Он ходил по квартире, как маленький черный цыпленок, нормально ел, собирал кубики и правильно тыкал пальцем в картинку с мишкой при слове «мишка». Но на этом все.
Ольга
Мои истерики и хронический недосып приняли новый оборот. Теперь я любила забираться на диван с ногами и «зависать». Полная апатия. Часами.
– О чем ты думаешь? – спрашивал в такие часы Алик.
Тогда в доме появилась Ольга – одна из моих подруг, о которой я уже немного рассказывала, что она домовитая.
Ольга помогала по дому.
Но однажды случилось вот что.
Алик пошел гулять с Димкой, и пора уже было им возвращаться.
Я курила на лестничной площадке второго этажа, как вдруг хлопнула дверь парадной и послышались знакомые беспомощные горловые звуки сына.

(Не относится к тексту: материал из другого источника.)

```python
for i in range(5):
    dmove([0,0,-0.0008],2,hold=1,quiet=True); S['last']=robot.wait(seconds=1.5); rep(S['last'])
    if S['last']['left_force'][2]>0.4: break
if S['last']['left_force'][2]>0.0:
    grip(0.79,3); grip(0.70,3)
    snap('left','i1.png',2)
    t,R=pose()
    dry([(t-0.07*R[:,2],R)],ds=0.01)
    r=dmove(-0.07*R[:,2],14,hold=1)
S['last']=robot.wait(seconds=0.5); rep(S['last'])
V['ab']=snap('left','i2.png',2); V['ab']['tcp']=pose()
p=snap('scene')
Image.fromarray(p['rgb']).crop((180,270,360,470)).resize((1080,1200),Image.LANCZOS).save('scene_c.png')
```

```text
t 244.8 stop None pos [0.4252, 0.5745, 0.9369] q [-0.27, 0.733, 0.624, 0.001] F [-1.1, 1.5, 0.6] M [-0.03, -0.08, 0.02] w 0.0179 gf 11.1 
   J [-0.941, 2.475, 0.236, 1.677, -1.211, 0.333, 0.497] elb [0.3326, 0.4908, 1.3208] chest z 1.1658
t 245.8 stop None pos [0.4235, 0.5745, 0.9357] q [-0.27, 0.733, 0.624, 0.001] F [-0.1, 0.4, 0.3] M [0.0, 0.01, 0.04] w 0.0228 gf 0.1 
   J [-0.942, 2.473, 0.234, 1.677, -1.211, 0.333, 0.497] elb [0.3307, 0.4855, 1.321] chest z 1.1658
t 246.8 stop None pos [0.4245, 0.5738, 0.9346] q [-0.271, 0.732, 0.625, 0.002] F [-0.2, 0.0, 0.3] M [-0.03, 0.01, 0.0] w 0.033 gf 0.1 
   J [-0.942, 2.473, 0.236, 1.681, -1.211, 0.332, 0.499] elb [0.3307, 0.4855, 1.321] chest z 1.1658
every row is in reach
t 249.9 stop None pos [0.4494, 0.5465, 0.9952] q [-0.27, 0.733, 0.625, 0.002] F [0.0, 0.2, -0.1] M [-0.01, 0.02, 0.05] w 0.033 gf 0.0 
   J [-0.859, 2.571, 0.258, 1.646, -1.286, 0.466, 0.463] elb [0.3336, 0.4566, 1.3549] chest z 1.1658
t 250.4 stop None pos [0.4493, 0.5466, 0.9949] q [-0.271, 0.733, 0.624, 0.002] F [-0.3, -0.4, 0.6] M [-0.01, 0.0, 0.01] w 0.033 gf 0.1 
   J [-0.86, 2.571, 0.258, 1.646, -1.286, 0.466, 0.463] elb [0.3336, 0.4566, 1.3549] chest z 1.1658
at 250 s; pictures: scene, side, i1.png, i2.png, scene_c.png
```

– Мы ничего маме не скажем, – ласково приговаривал Алик. – Мы же не скажем маме, что ходим к тете Оле? Не скажем. Это наш секрет.
Манифестация
Но и это был еще не совсем конец.
Конец наступил шестого июля 2005 года. Я хорошо это помню, потому что тогда был юбилей Пушкина.
– А кого сегодня нет дома? – вдруг спросил веселый голос ведущей «Русского радио».
– Алика, – машинально ответила я и с удивлением подняла голову.
Со мной разговаривало радио.
Манифестация – так в психиатрии называют начало психического заболевания.
Со дня, когда случился инсульт у бабки Нины, до моей собственной госпитализации прошло четыре года.
Если бы можно было отмотать время вспять и показать меня психологу еще на стадии истерик, сейчас я была бы здорова.
Впервые за долгое время я позвонила маме:
– Мама, меня транслируют по радио. Они меня видят. Кажется, у нас в доме камеры…
Все плакали. Плакал даже толстокожий отчим. Съехалась вся семья. Пашка с Машкой еще ничего не понимали.